Commentary: Governance: Ce Os Catch Up With Shareholder Activistsby
For more than a decade, Nell Minow has been at the forefront of shareholder activism. The principal of investment fund Lens Inc. has lobbed more than her fair share of verbal grenades at entrenched managements and their boards of directors, charging they aren't sufficiently responsive to shareholders.
So it comes as a surprise that Minow finds herself in general agreement with Big Business. That's the upshot of the Sept. 10 release of the Business Roundtable's statement on corporate governance. Says Minow: "I'm not on the fringe anymore."
Indeed, the biggest news in the Roundtable's report may be that once radical ideas about corporate governance are now firmly in the mainstream--and are accepted by a group made up of 200 CEOs of the nation's largest corporations and headed by the chieftains of Caterpillar, Johnson & Johnson, Chase Manhattan, and General Motors.
STOCKHOLDERS FIRST. The document offers little in the way of new ideas about governance. But it acknowledges that "the paramount duty" of management and the board is to the shareholders and not to such other stakeholders as employees, customers, suppliers, and the community. It also urges that boards be composed of a "substantial majority" of outside directors and that they meet at least once a year without the CEO or other inside directors present.

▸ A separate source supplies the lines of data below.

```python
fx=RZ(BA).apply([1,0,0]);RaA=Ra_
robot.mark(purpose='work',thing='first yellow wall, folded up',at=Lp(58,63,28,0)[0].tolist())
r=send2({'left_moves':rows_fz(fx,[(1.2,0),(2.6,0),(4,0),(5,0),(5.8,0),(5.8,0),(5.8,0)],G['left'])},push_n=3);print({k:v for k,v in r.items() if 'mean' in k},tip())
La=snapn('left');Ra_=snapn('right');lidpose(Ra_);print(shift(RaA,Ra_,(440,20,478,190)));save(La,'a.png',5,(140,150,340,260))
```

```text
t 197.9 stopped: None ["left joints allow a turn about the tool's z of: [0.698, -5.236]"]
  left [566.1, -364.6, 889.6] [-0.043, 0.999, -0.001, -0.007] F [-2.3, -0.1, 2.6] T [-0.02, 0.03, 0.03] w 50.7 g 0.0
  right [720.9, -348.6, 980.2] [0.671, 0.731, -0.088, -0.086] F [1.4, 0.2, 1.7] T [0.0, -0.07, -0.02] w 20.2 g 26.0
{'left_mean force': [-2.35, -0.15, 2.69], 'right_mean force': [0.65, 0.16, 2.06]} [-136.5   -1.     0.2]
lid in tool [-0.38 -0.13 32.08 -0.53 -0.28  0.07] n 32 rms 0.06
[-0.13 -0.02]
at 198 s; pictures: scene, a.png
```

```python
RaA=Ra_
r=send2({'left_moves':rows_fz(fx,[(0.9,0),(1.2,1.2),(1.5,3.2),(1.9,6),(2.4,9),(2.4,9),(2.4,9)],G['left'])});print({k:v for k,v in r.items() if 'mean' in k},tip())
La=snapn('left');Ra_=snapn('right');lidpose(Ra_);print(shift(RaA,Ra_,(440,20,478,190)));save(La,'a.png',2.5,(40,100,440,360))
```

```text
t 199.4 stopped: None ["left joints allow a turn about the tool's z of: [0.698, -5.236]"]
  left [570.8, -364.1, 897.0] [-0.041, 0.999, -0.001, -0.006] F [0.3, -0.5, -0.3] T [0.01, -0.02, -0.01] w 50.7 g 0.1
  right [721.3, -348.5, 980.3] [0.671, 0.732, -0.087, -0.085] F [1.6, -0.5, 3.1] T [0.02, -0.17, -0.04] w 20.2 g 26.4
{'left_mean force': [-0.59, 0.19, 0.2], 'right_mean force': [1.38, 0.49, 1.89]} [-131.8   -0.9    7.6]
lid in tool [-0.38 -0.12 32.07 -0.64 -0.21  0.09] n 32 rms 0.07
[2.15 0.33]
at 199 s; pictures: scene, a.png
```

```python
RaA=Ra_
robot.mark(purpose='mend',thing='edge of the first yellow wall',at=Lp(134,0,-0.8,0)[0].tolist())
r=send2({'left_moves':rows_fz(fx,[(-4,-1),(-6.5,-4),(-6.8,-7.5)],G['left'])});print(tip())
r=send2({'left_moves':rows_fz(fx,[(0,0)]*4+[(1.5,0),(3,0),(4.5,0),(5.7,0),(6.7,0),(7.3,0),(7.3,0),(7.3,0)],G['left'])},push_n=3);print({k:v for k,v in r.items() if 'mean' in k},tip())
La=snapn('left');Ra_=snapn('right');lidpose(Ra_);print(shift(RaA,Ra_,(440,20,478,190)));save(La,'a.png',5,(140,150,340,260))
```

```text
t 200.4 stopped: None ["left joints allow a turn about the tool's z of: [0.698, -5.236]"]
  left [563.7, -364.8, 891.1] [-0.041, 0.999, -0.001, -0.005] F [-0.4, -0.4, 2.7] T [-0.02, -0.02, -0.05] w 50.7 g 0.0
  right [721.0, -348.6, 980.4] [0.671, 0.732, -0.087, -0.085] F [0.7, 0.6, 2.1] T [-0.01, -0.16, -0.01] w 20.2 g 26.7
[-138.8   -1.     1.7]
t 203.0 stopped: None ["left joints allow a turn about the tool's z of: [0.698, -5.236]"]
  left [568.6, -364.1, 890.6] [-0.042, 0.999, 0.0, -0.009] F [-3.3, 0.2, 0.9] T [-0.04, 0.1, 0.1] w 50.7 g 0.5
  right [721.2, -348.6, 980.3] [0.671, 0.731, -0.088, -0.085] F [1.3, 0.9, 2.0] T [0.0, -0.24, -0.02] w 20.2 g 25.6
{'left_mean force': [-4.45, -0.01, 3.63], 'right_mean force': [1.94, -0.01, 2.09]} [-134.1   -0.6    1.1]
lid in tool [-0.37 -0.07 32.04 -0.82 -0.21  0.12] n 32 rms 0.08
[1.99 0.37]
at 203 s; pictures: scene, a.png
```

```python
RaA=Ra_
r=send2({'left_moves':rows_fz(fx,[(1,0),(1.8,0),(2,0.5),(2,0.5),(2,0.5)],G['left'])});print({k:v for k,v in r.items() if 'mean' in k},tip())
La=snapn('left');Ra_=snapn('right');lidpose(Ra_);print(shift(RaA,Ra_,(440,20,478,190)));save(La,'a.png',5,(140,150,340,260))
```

Parts of the document even sound as if they could have come from a speech by Minow or governance guru Ira M. Millstein, who in 1996 headed a panel of the National Association of Corporate Directors that issued its own guidelines. The Roundtable now agrees that it's up to the board--not the CEO alone--to nominate new directors and that a board's nominating committee should include only outside directors. It calls for boards to evaluate CEO performance every year.
The last time the Roundtable tackled the subject of governance was in 1990. Then, its recommendations were so general as to be nearly meaningless. Few expected better in 1997. "That group creating guidelines for governance is like a group of foxes creating rules for rushing into the henhouse," says Charles M. Elson, a governance expert and a professor at Stetson University School of Law.
This time around, however, a task force headed by Chase Manhattan Chairman Walter V. Shipley brought the Roundtable to many positions long advocated by activists. Still, the group shies away from endorsing "best practices" as a rigid tool for governance. "The substance of corporate governance and how it works is more important than the form or structure of it," insists Shipley.
Undoubtedly, some corporate-governance experts will say the directives don't go far enough. For example, the Roundtable opposes term limits for directors, a popular technique for keeping companies open to new ideas. But Minow and other activists find plenty to applaud. With top American CEOs calling for reform, governance is achieving the prominence on management's agenda it has long deserved.